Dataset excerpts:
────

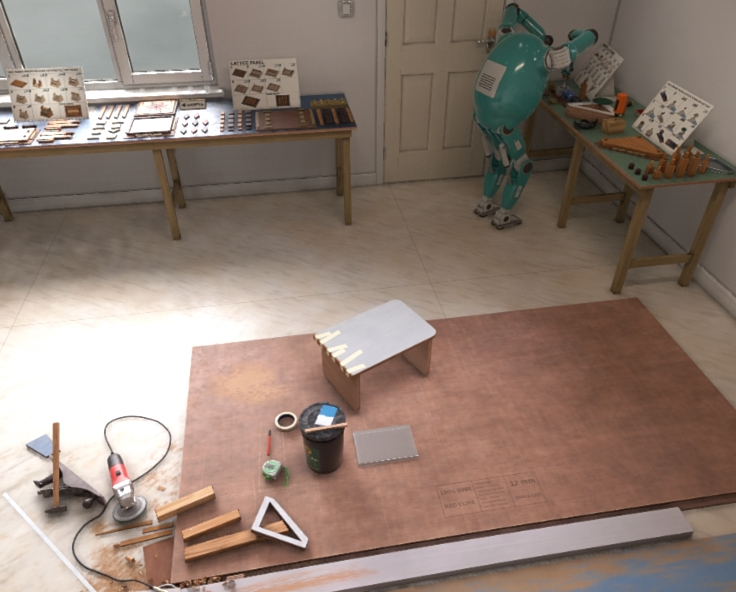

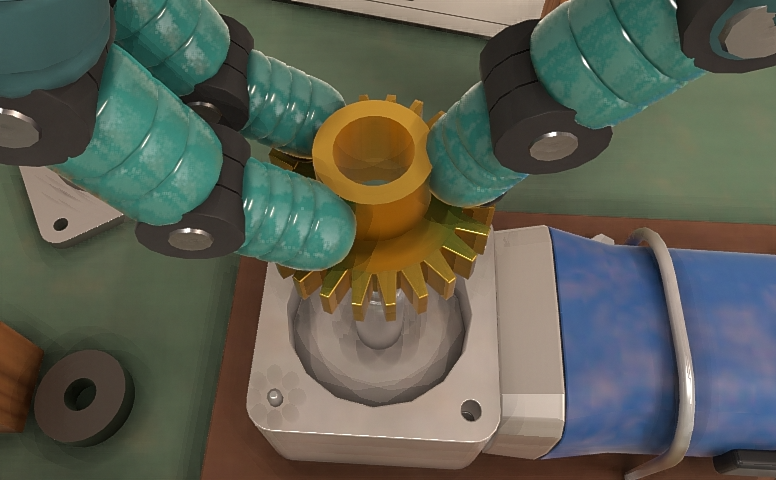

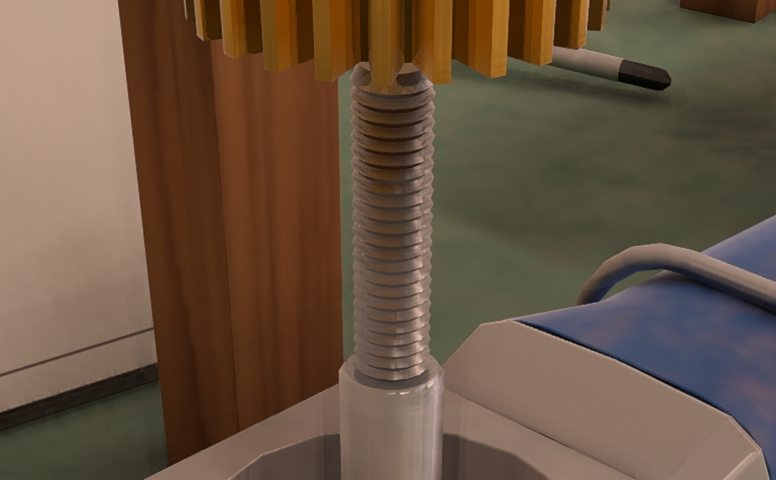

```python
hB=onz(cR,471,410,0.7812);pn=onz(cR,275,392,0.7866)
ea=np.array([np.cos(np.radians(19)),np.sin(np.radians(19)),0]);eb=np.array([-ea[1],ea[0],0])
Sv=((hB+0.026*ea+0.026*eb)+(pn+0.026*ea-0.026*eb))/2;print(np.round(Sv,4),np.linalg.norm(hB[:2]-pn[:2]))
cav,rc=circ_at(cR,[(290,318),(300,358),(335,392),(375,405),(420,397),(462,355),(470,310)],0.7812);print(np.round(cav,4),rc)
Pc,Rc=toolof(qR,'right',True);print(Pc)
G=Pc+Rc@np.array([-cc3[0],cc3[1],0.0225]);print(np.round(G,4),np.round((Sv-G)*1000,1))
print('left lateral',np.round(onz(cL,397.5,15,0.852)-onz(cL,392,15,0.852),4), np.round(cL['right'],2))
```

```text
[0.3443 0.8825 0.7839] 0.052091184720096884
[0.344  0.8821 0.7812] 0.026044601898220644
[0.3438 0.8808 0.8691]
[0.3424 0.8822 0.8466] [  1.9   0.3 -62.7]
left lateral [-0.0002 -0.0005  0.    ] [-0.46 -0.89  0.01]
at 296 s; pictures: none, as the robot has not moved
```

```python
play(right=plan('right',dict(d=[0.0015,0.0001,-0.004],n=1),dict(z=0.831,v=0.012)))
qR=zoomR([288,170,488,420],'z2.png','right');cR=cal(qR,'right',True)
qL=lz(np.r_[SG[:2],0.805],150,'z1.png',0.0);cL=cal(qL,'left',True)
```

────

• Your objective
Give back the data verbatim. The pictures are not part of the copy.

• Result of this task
```python
hB=onz(cR,471,410,0.7812);pn=onz(cR,275,392,0.7866)
ea=np.array([np.cos(np.radians(19)),np.sin(np.radians(19)),0]);eb=np.array([-ea[1],ea[0],0])
Sv=((hB+0.026*ea+0.026*eb)+(pn+0.026*ea-0.026*eb))/2;print(np.round(Sv,4),np.linalg.norm(hB[:2]-pn[:2]))
cav,rc=circ_at(cR,[(290,318),(300,358),(335,392),(375,405),(420,397),(462,355),(470,310)],0.7812);print(np.round(cav,4),rc)
Pc,Rc=toolof(qR,'right',True);print(Pc)
G=Pc+Rc@np.array([-cc3[0],cc3[1],0.0225]);print(np.round(G,4),np.round((Sv-G)*1000,1))
print('left lateral',np.round(onz(cL,397.5,15,0.852)-onz(cL,392,15,0.852),4), np.round(cL['right'],2))
```

```text
[0.3443 0.8825 0.7839] 0.052091184720096884
[0.344  0.8821 0.7812] 0.026044601898220644
[0.3438 0.8808 0.8691]
[0.3424 0.8822 0.8466] [  1.9   0.3 -62.7]
left lateral [-0.0002 -0.0005  0.    ] [-0.46 -0.89  0.01]
at 296 s; pictures: none, as the robot has not moved
```

```python
play(right=plan('right',dict(d=[0.0015,0.0001,-0.004],n=1),dict(z=0.831,v=0.012)))
qR=zoomR([288,170,488,420],'z2.png','right');cR=cal(qR,'right',True)
qL=lz(np.r_[SG[:2],0.805],150,'z1.png',0.0);cL=cal(qL,'left',True)
```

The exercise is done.